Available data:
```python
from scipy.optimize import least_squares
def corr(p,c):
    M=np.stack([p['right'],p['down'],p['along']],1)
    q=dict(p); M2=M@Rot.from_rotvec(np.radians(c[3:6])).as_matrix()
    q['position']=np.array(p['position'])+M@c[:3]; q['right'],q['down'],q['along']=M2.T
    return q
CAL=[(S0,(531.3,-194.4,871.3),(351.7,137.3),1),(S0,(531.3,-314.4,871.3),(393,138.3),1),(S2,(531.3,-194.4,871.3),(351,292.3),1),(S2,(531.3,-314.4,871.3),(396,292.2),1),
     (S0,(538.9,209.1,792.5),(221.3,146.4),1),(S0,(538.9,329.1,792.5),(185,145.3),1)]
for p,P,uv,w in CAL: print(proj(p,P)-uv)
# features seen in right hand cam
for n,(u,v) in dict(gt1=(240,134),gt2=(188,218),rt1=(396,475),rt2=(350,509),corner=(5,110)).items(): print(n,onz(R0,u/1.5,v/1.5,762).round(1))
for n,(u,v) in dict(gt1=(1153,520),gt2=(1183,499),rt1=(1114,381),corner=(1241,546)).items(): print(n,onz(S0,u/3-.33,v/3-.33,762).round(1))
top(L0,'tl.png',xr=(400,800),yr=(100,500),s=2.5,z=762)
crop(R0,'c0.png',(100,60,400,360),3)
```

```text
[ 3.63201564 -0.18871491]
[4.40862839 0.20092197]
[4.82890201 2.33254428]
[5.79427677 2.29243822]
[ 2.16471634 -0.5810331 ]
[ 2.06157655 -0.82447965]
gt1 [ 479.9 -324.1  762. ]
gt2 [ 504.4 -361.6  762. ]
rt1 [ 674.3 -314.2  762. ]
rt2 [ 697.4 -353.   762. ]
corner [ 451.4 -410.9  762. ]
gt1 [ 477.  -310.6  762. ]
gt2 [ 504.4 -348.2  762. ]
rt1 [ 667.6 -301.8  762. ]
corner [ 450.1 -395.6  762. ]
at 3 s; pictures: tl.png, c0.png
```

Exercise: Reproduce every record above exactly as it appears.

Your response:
```python
from scipy.optimize import least_squares
def corr(p,c):
    M=np.stack([p['right'],p['down'],p['along']],1)
    q=dict(p); M2=M@Rot.from_rotvec(np.radians(c[3:6])).as_matrix()
    q['position']=np.array(p['position'])+M@c[:3]; q['right'],q['down'],q['along']=M2.T
    return q
CAL=[(S0,(531.3,-194.4,871.3),(351.7,137.3),1),(S0,(531.3,-314.4,871.3),(393,138.3),1),(S2,(531.3,-194.4,871.3),(351,292.3),1),(S2,(531.3,-314.4,871.3),(396,292.2),1),
     (S0,(538.9,209.1,792.5),(221.3,146.4),1),(S0,(538.9,329.1,792.5),(185,145.3),1)]
for p,P,uv,w in CAL: print(proj(p,P)-uv)
# features seen in right hand cam
for n,(u,v) in dict(gt1=(240,134),gt2=(188,218),rt1=(396,475),rt2=(350,509),corner=(5,110)).items(): print(n,onz(R0,u/1.5,v/1.5,762).round(1))
for n,(u,v) in dict(gt1=(1153,520),gt2=(1183,499),rt1=(1114,381),corner=(1241,546)).items(): print(n,onz(S0,u/3-.33,v/3-.33,762).round(1))
top(L0,'tl.png',xr=(400,800),yr=(100,500),s=2.5,z=762)
crop(R0,'c0.png',(100,60,400,360),3)
```

```text
[ 3.63201564 -0.18871491]
[4.40862839 0.20092197]
[4.82890201 2.33254428]
[5.79427677 2.29243822]
[ 2.16471634 -0.5810331 ]
[ 2.06157655 -0.82447965]
gt1 [ 479.9 -324.1  762. ]
gt2 [ 504.4 -361.6  762. ]
rt1 [ 674.3 -314.2  762. ]
rt2 [ 697.4 -353.   762. ]
corner [ 451.4 -410.9  762. ]
gt1 [ 477.  -310.6  762. ]
gt2 [ 504.4 -348.2  762. ]
rt1 [ 667.6 -301.8  762. ]
corner [ 450.1 -395.6  762. ]
at 3 s; pictures: tl.png, c0.png
```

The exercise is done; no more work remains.